La prima sentenza emessa a carico di uno dei coimputati di Buzzi e Carminati ha confermato l’impianto accusatorio della Procura di Roma, stabilendo che i fenomeni di corruzione venuti alla luce a Roma vanno puniti con l’aggravante dell’associazione mafiosa. Dunque, “Mafia Capitale” esiste. E non perché a Roma c’è stata una infiltrazione della mafia tradizionale proveniente dalla Sicilia, ma perché il tipo di corruzione che si è verificato all’ombra del Campidoglio va considerato come un reato di stampo mafioso.
Questa prima sentenza non è stata considerata come una novità. Anzi, era addirittura scontato che non si discostasse dall’indirizzo dato all’inchiesta dalla Procura. Così come viene considerato altrettanto scontato che il maxi-processo su Mafia Capitale si concluda nella stragrande maggioranza dei casi con condanne aumentate dell’aggravante dell’associazione mafiosa.
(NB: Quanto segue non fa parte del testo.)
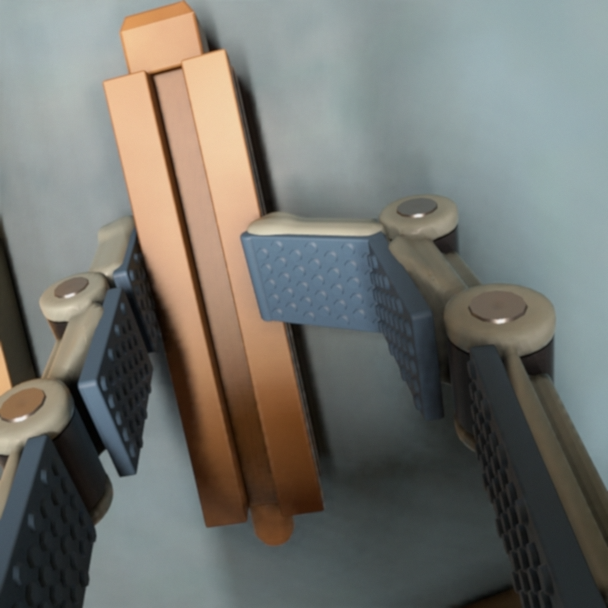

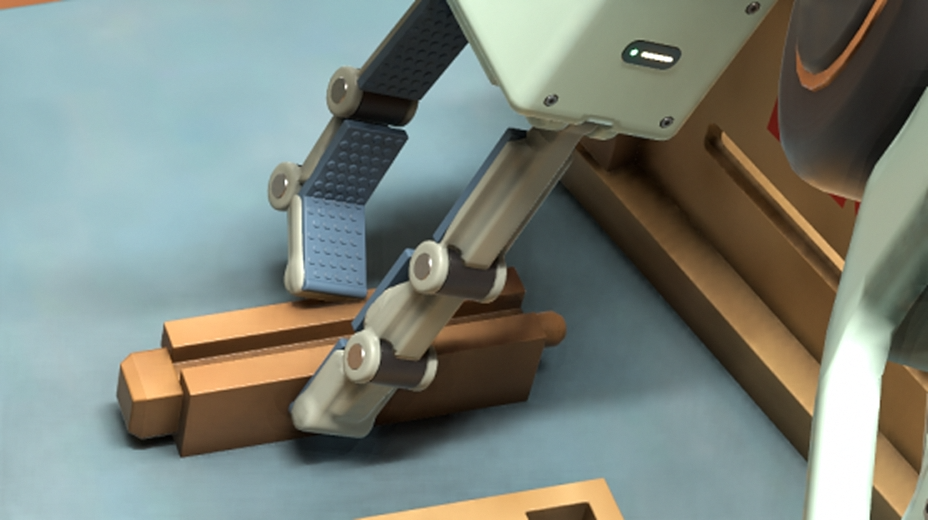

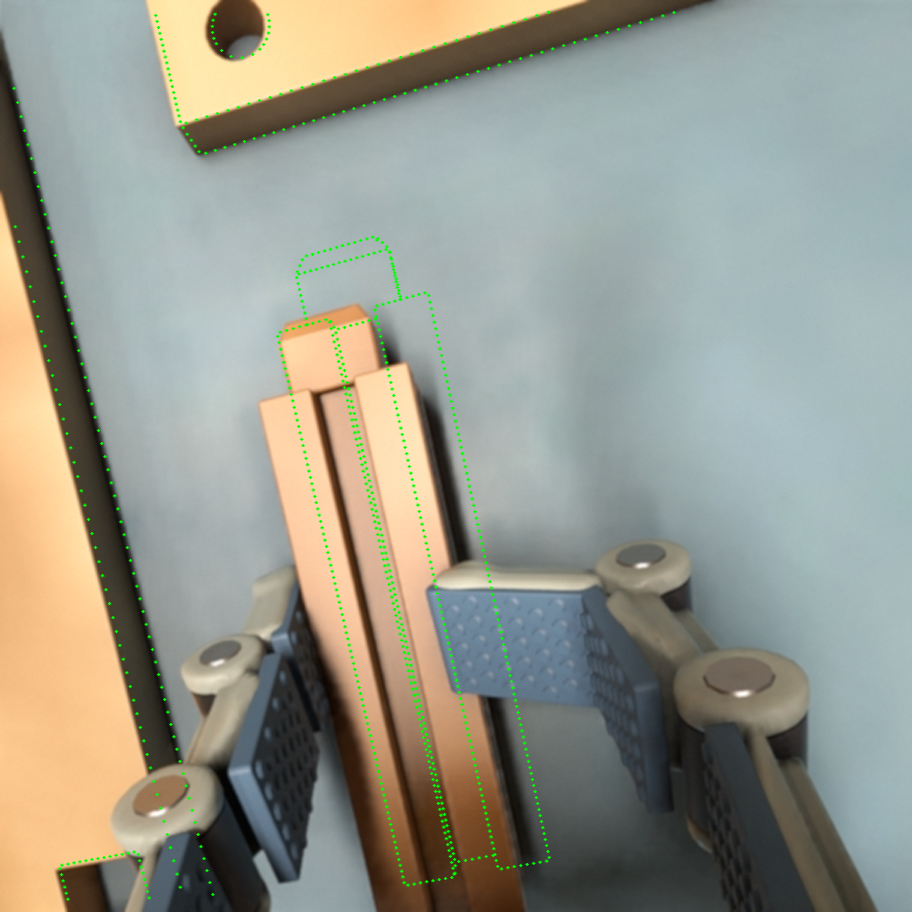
Gli avvocati più esperti sono convinti che il primo grado di giudizio difficilmente altererà questa previsione ed ipotizzano che solo dal secondo grado o dalla Cassazione potrà arrivare qualche valutazione meno drastica nei confronti d qualcuno degli imputati.
Il maxi-processo a Mafia Capitale è quindi destinato a stabilire che non esiste solo la mafia di tipo tradizionale ma che il reato di corruzione, quando viene commesso in concorso con altri, diventa automaticamente un reato mafioso. Con tutte le conseguenze giuridiche del caso. Cioè con l’allargamento della legislazione emergenziale antimafia ai fenomeni corruttivi, che sembrano essere diventati la caratteristica principale del cosiddetto Bel Paese.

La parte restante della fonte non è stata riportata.